Homme affable, le directeur de l’hypermarché

n’a aucun état d’âme à réduire la masse salariale

            Thierry est embauché comme vigile dans un hypermarché. Certes il a retrouvé du travail, mais au prix de bien des concessions. Dans la coulisse c’est un monde à la Orwell qui apparaît. Quatre-vingt caméras sont réparties dans le magasin. L’ensemble des clients sont surveillés, car, comme le dit un surveillant, « tout le monde est susceptible de voler. » Sont particulièrement suivis de près les clients qui gardent en main un produit qu’ils viennent de prendre en rayon, au lieu de le poser directement dans leur caddie.

            Au premier abord, le directeur de l’hypermarché est un homme doux et affable. Mais il a besoin de réduire la masse salariale et n’a aucun un état d’âme à passer à l’acte. Quand il convoque une caissière prise en faute, il ne veut pas agir en être cynique et sans scrupule. Sur un ton très calme, il lui annonce qu’il ne peut la garder, car elle n’est plus digne de confiance. Non seulement il la licencie, mais en plus il lui fait une leçon de morale.

            Le spectateur peut être mal à l’aise devant certaines scènes. La tension est palpable dans bien des échanges, et pourtant presque personne n’élève la voix. Dans cet univers oppressant, les seules respirations sont constituées de cours de danse et de moments passés en famille, dans lesquels Thierry trouve son équilibre.

            Les dialogues sonnent juste.

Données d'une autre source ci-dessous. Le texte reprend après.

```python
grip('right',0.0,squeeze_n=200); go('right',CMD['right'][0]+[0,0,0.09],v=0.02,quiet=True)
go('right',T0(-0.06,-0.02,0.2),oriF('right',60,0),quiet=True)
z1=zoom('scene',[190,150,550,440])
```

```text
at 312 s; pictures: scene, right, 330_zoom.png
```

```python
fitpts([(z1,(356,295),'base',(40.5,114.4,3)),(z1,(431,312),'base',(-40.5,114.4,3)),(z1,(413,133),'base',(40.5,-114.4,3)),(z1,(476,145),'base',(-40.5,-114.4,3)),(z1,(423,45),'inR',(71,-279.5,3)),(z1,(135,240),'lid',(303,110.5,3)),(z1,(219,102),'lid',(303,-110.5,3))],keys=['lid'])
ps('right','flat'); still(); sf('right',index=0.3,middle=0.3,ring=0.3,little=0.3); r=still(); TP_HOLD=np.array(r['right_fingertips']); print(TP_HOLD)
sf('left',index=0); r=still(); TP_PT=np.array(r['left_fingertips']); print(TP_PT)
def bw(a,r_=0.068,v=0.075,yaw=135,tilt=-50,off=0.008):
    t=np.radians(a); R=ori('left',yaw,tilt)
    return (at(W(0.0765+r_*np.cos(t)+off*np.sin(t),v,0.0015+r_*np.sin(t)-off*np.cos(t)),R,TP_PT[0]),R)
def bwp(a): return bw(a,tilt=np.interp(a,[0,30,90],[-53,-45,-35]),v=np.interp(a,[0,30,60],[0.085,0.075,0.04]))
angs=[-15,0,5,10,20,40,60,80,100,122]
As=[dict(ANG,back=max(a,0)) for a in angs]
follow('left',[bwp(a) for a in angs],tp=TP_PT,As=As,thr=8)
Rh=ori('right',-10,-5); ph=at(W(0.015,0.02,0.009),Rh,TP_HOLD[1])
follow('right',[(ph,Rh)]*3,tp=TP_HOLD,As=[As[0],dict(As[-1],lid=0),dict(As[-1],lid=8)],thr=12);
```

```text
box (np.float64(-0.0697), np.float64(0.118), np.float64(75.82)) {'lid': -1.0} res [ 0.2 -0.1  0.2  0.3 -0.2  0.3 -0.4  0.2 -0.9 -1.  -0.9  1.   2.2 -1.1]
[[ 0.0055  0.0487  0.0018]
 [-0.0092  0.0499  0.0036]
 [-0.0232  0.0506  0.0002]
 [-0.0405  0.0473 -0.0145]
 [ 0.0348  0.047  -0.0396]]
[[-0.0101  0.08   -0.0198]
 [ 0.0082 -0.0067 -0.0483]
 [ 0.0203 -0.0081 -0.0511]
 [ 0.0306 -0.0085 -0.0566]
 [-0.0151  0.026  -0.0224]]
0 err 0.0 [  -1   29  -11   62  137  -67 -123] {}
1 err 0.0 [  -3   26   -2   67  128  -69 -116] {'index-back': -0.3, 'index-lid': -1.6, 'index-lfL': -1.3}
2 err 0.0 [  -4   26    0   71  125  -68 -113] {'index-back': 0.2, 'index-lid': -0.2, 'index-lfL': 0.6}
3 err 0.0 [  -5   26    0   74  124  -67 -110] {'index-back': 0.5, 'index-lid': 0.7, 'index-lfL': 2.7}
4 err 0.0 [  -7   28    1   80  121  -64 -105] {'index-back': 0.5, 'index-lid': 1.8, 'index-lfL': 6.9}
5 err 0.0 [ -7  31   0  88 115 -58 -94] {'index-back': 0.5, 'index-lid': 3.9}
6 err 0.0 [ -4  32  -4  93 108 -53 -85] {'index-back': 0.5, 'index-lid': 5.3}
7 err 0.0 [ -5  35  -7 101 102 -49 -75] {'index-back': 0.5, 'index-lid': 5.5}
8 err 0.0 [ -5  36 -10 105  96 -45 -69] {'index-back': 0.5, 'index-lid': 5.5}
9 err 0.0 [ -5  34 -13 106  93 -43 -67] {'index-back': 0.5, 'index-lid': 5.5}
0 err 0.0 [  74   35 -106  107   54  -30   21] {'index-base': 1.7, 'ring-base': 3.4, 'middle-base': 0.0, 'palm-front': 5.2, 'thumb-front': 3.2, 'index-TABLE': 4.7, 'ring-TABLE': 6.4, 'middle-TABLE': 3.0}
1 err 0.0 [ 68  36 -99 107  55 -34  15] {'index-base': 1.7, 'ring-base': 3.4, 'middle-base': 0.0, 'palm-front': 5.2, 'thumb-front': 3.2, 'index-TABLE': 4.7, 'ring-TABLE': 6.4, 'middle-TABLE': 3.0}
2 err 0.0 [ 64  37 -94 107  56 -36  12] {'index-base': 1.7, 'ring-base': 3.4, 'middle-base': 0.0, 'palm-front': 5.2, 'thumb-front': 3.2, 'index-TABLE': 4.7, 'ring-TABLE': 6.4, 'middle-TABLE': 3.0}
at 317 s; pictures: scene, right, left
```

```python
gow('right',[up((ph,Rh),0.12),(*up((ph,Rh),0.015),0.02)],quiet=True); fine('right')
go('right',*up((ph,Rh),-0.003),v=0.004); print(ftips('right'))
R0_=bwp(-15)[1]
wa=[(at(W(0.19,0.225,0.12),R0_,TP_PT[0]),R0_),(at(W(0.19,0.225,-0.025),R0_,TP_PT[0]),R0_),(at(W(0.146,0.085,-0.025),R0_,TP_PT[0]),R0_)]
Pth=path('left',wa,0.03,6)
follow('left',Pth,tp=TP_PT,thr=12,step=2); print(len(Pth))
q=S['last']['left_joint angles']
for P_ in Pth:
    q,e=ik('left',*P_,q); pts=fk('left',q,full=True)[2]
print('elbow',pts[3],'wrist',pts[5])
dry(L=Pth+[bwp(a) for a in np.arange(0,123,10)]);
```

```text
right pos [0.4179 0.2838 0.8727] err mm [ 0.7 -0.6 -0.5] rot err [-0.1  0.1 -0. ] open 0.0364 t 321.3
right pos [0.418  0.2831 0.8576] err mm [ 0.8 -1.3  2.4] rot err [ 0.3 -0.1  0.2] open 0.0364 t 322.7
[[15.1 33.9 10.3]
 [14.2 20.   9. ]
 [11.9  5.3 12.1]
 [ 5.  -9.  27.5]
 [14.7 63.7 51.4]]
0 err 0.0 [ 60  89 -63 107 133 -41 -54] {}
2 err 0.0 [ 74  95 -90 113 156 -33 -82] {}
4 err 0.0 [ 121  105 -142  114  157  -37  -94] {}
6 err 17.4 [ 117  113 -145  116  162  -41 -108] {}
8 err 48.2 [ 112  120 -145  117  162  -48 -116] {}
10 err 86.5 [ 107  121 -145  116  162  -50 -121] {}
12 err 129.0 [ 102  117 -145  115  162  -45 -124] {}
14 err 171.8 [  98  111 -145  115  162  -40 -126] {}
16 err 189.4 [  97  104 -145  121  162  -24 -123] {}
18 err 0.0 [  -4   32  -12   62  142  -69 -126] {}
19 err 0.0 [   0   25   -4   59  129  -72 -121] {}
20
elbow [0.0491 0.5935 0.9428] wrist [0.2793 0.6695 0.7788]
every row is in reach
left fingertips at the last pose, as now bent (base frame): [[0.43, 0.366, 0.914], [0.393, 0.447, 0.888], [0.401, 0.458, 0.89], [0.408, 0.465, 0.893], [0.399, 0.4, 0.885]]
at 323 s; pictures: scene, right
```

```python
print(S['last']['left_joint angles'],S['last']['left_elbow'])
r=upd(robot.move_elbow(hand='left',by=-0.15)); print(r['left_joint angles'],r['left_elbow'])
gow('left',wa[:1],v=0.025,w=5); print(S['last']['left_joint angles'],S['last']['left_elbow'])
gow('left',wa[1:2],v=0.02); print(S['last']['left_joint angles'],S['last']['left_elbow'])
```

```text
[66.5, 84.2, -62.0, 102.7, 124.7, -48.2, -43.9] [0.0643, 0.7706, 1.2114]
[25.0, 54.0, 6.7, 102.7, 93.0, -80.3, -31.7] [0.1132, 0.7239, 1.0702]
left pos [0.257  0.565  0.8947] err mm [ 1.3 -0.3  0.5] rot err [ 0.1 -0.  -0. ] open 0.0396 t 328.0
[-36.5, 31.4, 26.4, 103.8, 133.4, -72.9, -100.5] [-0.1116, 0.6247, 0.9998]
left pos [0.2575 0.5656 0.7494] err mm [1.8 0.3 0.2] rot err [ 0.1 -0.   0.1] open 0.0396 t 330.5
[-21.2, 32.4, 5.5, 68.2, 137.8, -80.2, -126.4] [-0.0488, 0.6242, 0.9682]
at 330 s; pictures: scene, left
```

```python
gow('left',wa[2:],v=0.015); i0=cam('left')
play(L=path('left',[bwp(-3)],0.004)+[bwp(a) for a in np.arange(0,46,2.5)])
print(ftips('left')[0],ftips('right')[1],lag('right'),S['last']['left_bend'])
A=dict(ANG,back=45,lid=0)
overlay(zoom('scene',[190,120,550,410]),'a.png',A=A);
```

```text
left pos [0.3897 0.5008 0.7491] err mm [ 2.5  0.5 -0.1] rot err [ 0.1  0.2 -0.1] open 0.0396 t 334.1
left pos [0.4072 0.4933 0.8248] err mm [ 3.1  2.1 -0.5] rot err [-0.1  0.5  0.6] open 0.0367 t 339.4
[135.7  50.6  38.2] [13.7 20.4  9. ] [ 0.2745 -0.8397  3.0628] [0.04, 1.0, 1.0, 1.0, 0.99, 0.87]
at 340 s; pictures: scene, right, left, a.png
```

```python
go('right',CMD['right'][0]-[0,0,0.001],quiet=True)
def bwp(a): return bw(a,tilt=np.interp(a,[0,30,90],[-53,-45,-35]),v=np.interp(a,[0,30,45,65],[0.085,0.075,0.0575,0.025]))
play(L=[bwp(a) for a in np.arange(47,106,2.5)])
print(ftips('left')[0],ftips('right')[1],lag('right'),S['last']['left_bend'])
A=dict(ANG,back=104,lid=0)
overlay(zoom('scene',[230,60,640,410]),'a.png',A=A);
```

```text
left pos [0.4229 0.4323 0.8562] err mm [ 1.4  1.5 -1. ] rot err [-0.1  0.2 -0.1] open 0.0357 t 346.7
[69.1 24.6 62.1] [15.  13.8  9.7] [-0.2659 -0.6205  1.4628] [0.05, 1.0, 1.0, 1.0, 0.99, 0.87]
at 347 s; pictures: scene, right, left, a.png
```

Comme dans la « vraie vie », les personnages ont des hésitations et cherchent leurs mots, ce qui leur confère du naturel sans que cela nuise au plaisir du spectateur. La qualité d’élocution et de maniement de la langue française dépend du milieu social auquel appartient chaque personnage. Dans le rôle de Thierry, Vincent Lindon est remarquable. Le prix d’interprétation que lui a décerné le festival de Cannes est amplement mérité.

 

La Loi du marché, de Stéphane Brizé, 2015, avec Vincent Lindon, actuellement en salles.